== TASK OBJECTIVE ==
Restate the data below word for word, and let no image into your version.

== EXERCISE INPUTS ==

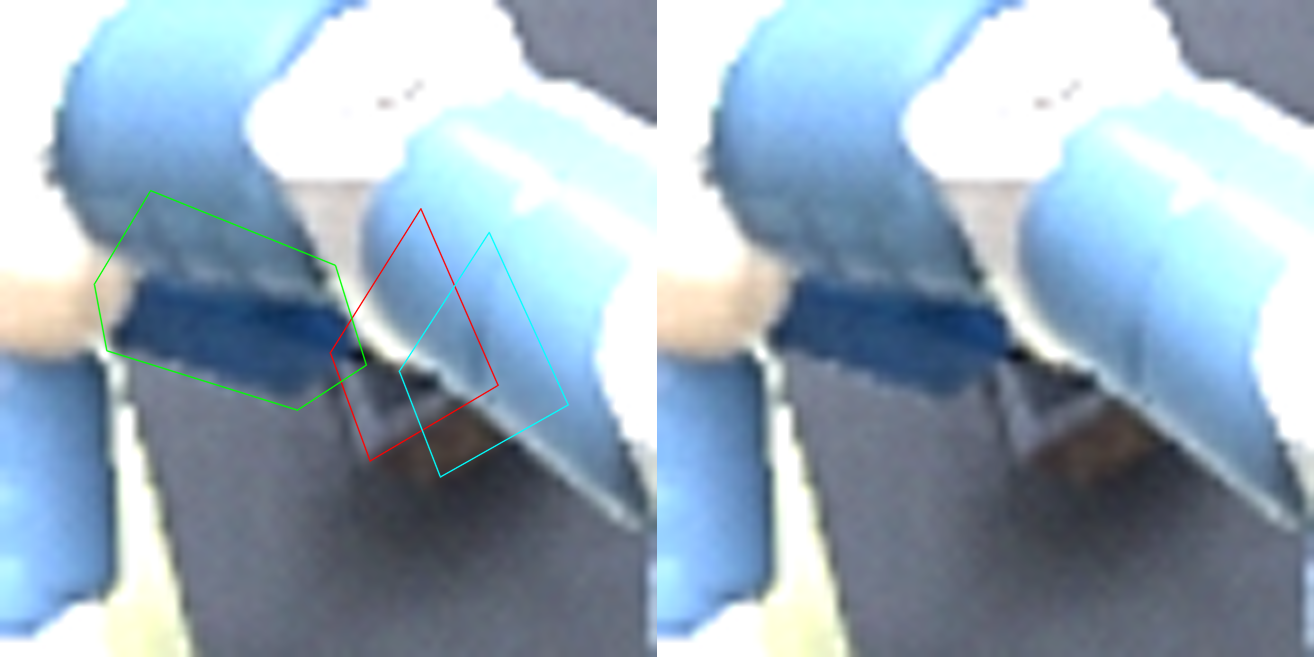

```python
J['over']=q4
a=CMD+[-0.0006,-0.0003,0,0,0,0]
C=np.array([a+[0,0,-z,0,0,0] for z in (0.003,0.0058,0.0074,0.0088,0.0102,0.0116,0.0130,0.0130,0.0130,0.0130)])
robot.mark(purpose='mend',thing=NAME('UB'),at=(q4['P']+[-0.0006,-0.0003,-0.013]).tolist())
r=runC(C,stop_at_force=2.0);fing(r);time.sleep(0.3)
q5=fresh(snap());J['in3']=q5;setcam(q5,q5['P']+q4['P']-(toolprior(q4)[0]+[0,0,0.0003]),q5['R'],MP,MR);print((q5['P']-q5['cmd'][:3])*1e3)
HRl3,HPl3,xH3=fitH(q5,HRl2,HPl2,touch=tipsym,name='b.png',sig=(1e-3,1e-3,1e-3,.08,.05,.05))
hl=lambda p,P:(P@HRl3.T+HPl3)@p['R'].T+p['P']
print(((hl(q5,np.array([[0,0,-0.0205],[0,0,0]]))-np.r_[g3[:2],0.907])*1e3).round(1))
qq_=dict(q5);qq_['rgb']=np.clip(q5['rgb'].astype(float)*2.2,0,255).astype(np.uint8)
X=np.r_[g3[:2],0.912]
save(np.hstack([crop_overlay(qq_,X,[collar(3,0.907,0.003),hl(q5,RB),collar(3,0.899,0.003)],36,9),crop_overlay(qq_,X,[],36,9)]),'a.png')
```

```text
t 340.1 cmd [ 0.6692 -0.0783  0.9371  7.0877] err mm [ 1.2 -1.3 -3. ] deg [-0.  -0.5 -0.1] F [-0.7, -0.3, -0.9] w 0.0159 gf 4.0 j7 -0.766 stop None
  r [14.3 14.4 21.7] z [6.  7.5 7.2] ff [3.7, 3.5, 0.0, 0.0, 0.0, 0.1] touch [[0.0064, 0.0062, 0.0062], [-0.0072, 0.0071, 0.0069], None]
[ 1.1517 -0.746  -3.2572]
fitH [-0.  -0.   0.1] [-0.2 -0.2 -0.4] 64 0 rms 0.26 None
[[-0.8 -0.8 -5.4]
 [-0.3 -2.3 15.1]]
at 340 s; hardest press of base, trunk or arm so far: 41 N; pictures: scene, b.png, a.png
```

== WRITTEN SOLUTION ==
```python
J['over']=q4
a=CMD+[-0.0006,-0.0003,0,0,0,0]
C=np.array([a+[0,0,-z,0,0,0] for z in (0.003,0.0058,0.0074,0.0088,0.0102,0.0116,0.0130,0.0130,0.0130,0.0130)])
robot.mark(purpose='mend',thing=NAME('UB'),at=(q4['P']+[-0.0006,-0.0003,-0.013]).tolist())
r=runC(C,stop_at_force=2.0);fing(r);time.sleep(0.3)
q5=fresh(snap());J['in3']=q5;setcam(q5,q5['P']+q4['P']-(toolprior(q4)[0]+[0,0,0.0003]),q5['R'],MP,MR);print((q5['P']-q5['cmd'][:3])*1e3)
HRl3,HPl3,xH3=fitH(q5,HRl2,HPl2,touch=tipsym,name='b.png',sig=(1e-3,1e-3,1e-3,.08,.05,.05))
hl=lambda p,P:(P@HRl3.T+HPl3)@p['R'].T+p['P']
print(((hl(q5,np.array([[0,0,-0.0205],[0,0,0]]))-np.r_[g3[:2],0.907])*1e3).round(1))
qq_=dict(q5);qq_['rgb']=np.clip(q5['rgb'].astype(float)*2.2,0,255).astype(np.uint8)
X=np.r_[g3[:2],0.912]
save(np.hstack([crop_overlay(qq_,X,[collar(3,0.907,0.003),hl(q5,RB),collar(3,0.899,0.003)],36,9),crop_overlay(qq_,X,[],36,9)]),'a.png')
```

```text
t 340.1 cmd [ 0.6692 -0.0783  0.9371  7.0877] err mm [ 1.2 -1.3 -3. ] deg [-0.  -0.5 -0.1] F [-0.7, -0.3, -0.9] w 0.0159 gf 4.0 j7 -0.766 stop None
  r [14.3 14.4 21.7] z [6.  7.5 7.2] ff [3.7, 3.5, 0.0, 0.0, 0.0, 0.1] touch [[0.0064, 0.0062, 0.0062], [-0.0072, 0.0071, 0.0069], None]
[ 1.1517 -0.746  -3.2572]
fitH [-0.  -0.   0.1] [-0.2 -0.2 -0.4] 64 0 rms 0.26 None
[[-0.8 -0.8 -5.4]
 [-0.3 -2.3 15.1]]
at 340 s; hardest press of base, trunk or arm so far: 41 N; pictures: scene, b.png, a.png
```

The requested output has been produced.